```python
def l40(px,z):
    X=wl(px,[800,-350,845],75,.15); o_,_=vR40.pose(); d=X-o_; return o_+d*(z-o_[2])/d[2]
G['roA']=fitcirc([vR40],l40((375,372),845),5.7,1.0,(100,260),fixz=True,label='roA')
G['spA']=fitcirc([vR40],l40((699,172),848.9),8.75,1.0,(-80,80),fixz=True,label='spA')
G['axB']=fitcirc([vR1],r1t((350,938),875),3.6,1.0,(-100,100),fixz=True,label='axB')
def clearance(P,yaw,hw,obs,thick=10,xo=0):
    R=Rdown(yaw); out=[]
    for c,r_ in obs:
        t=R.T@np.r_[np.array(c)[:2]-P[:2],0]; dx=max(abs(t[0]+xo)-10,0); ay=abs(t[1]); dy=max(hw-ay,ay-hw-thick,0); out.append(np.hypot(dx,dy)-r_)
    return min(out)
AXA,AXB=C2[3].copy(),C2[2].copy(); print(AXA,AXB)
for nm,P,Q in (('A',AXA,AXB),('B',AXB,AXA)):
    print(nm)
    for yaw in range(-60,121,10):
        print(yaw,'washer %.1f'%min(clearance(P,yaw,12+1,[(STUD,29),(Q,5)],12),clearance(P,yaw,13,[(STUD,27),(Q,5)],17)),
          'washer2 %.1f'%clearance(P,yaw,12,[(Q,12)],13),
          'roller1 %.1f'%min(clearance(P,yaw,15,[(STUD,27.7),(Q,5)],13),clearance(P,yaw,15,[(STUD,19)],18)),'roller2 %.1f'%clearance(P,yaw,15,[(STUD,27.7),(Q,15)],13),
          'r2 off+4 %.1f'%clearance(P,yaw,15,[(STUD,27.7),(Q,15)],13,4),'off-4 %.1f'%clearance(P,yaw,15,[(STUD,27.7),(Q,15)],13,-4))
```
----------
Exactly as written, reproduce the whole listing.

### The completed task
```python
def l40(px,z):
    X=wl(px,[800,-350,845],75,.15); o_,_=vR40.pose(); d=X-o_; return o_+d*(z-o_[2])/d[2]
G['roA']=fitcirc([vR40],l40((375,372),845),5.7,1.0,(100,260),fixz=True,label='roA')
G['spA']=fitcirc([vR40],l40((699,172),848.9),8.75,1.0,(-80,80),fixz=True,label='spA')
G['axB']=fitcirc([vR1],r1t((350,938),875),3.6,1.0,(-100,100),fixz=True,label='axB')
def clearance(P,yaw,hw,obs,thick=10,xo=0):
    R=Rdown(yaw); out=[]
    for c,r_ in obs:
        t=R.T@np.r_[np.array(c)[:2]-P[:2],0]; dx=max(abs(t[0]+xo)-10,0); ay=abs(t[1]); dy=max(hw-ay,ay-hw-thick,0); out.append(np.hypot(dx,dy)-r_)
    return min(out)
AXA,AXB=C2[3].copy(),C2[2].copy(); print(AXA,AXB)
for nm,P,Q in (('A',AXA,AXB),('B',AXB,AXA)):
    print(nm)
    for yaw in range(-60,121,10):
        print(yaw,'washer %.1f'%min(clearance(P,yaw,12+1,[(STUD,29),(Q,5)],12),clearance(P,yaw,13,[(STUD,27),(Q,5)],17)),
          'washer2 %.1f'%clearance(P,yaw,12,[(Q,12)],13),
          'roller1 %.1f'%min(clearance(P,yaw,15,[(STUD,27.7),(Q,5)],13),clearance(P,yaw,15,[(STUD,19)],18)),'roller2 %.1f'%clearance(P,yaw,15,[(STUD,27.7),(Q,15)],13),
          'r2 off+4 %.1f'%clearance(P,yaw,15,[(STUD,27.7),(Q,15)],13,4),'off-4 %.1f'%clearance(P,yaw,15,[(STUD,27.7),(Q,15)],13,-4))
```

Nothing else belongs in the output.